Déjà vu
Crosby, Stills, Nash and Young

A Last Gasp of '60s Idealism
Different music was needed in the aftermath of Woodstock. To grossly oversimplify: The nation of flower children woke up from the trip, found Nixon still in power and things trending badly in Vietnam and elsewhere, and came face-to-face with the grown-up disillusionment that the heady previous years had kept at bay. It was a harsh morning after. An idealism hangover.
Ready with the salves and smelling salts was this carefully lawyered supergroup, built around a three-way of rock refugees—David Crosby (ex-Byrds), Stephen Stills (ex-Buffalo Springfield), and Graham Nash (ex-Hollies). Their first collaboration had given the world the doot-dootling "Suite: Judy Blue Eyes" the year before. For its second effort the trio added Neil Young (ex-Buffalo Springfield), and immediately sought cultural relevance by singing Joni Mitchell's you-are-there postscript "Woodstock." Both a last reprise of '60s idealism and a prayer for inner peace, Déjà vu applies reassuring colorburst harmonies to songs about controlling the few things a rainbow child could—the length of one's hair (Crosby's still-dramatic "Almost Cut My Hair"), the values you impart to your kids (Nash's "Teach Your Children"), the order of one's home (Nash's domesticity curio "Our House").
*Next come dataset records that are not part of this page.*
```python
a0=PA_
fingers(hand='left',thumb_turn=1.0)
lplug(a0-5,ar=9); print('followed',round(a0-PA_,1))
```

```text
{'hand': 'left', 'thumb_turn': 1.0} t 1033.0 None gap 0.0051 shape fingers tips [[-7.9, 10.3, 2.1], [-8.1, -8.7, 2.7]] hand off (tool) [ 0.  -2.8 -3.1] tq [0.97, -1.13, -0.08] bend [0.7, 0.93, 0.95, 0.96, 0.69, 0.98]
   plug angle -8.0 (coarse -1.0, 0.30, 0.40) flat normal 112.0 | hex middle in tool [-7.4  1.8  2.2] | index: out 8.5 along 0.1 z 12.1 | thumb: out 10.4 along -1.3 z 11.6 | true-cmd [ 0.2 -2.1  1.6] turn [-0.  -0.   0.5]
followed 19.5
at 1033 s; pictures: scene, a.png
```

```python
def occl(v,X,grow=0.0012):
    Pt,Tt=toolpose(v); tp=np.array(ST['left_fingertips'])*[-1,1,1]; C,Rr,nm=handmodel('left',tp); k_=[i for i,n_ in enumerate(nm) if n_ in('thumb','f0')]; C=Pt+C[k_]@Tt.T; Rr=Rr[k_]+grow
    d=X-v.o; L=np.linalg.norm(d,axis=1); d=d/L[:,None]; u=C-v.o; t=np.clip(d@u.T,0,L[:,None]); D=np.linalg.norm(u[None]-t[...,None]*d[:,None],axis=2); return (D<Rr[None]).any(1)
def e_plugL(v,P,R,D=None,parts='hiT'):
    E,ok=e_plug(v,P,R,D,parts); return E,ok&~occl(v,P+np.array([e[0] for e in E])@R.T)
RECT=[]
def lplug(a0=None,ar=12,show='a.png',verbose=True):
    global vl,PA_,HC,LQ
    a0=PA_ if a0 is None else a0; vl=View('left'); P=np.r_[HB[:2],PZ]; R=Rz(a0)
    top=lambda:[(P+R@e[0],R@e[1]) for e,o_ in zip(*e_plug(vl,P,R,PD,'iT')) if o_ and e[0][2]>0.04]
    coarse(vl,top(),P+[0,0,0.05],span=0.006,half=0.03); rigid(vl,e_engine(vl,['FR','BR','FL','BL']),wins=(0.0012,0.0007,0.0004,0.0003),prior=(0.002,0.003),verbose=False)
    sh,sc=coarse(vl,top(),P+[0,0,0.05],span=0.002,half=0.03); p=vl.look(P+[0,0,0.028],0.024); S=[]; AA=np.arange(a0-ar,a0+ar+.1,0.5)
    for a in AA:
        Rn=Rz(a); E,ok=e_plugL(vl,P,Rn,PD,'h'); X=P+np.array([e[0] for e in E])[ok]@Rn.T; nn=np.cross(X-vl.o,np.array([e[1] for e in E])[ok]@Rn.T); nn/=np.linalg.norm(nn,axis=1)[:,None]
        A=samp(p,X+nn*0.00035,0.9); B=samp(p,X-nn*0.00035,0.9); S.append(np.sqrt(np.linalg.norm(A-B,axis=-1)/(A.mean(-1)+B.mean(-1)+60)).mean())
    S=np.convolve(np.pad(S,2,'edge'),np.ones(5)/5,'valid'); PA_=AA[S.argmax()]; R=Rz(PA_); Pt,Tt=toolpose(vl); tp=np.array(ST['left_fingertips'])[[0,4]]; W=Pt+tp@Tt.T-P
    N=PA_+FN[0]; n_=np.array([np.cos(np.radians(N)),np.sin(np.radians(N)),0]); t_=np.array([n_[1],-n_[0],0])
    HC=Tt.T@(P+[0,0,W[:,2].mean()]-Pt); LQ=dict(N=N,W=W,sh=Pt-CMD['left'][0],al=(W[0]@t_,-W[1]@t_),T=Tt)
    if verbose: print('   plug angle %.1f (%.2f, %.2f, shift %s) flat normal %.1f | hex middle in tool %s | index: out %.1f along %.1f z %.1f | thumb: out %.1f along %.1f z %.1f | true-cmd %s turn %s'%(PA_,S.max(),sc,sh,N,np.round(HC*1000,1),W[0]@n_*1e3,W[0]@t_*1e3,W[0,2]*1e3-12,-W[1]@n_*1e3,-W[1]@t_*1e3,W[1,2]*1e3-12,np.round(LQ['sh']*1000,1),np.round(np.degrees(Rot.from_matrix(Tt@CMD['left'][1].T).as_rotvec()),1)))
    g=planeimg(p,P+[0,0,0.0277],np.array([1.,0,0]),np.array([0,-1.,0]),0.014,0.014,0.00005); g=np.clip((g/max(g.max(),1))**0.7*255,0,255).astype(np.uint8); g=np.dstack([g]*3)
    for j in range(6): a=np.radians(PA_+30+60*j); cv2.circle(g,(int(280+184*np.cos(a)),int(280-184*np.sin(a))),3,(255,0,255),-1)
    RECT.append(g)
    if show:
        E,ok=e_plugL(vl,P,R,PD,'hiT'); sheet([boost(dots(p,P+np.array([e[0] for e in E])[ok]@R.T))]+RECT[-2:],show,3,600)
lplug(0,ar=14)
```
Incredibly, the four participants didn't often function as a band while recording this hotly anticipated (and instantly successful) effort, which allegedly took eight hundred studio hours to finish. Each brought in a few originals, and recorded them independently. Only when it was time to do vocals did the four come together, and it is those soaring, precision-formation harmonies that remain the focal point. Young's hymnlike "Helpless" simply isn't the same song without the distinctive colorations of this choir; the same can be said of his three-part "Country Girl" or the mystical Crosby title track, which proclaims, "We have all been here before." To really appreciate what this contentious group did when it was united, however, just start with the Stills-penned opener "Carry On." This is the essence of CSNY—impossibly gorgeous cascading vocals that urge everyone leaving the farm to continue in faith, because "love is coming to us all." It might have been a last gasp. But it doesn't sound like one.
Genre: Rock
Released: 1970, Atlantic
Key Tracks: "Helpless," "Woodstock," "4+20," "Carry On."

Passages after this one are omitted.